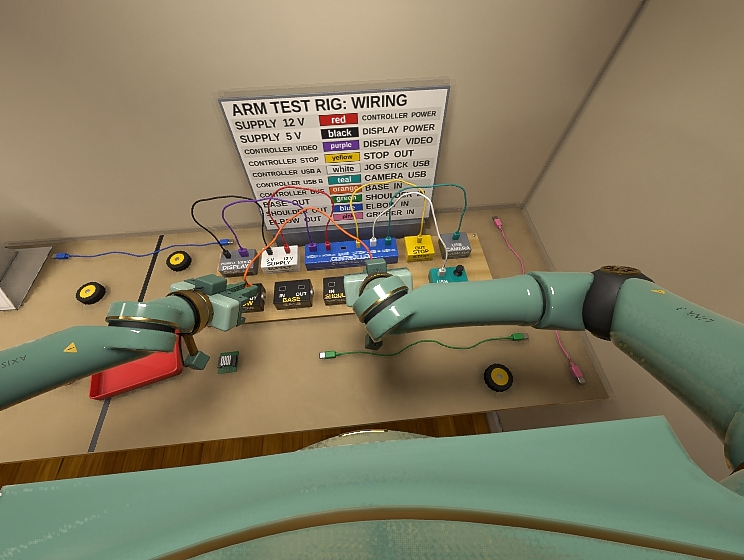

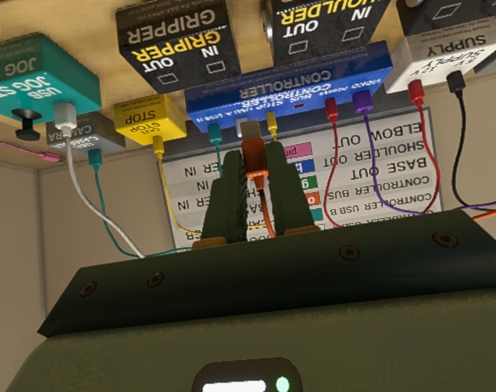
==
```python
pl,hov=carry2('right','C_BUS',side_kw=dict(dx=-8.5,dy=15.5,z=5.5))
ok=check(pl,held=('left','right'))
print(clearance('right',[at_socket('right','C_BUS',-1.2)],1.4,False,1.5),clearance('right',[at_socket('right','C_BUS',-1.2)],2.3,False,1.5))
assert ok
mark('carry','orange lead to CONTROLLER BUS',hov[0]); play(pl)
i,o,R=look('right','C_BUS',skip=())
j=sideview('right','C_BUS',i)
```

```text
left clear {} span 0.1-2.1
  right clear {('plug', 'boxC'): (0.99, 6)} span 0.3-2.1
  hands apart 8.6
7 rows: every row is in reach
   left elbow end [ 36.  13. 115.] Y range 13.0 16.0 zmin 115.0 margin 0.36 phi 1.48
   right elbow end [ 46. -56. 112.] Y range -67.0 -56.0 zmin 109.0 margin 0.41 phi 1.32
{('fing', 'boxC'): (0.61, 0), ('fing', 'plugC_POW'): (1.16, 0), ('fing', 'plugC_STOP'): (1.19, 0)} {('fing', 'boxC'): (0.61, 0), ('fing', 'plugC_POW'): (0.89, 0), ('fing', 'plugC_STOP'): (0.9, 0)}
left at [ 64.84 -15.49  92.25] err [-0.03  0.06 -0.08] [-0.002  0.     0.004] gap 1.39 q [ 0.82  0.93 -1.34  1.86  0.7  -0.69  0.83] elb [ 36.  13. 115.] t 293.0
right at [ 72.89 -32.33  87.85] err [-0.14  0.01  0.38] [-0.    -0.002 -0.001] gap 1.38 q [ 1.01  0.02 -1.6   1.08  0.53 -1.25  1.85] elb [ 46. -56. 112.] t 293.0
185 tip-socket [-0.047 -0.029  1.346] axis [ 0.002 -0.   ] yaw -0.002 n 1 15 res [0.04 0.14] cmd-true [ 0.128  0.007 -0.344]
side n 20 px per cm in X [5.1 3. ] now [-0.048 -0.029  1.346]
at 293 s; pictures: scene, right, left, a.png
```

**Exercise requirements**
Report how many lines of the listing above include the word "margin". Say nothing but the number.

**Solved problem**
2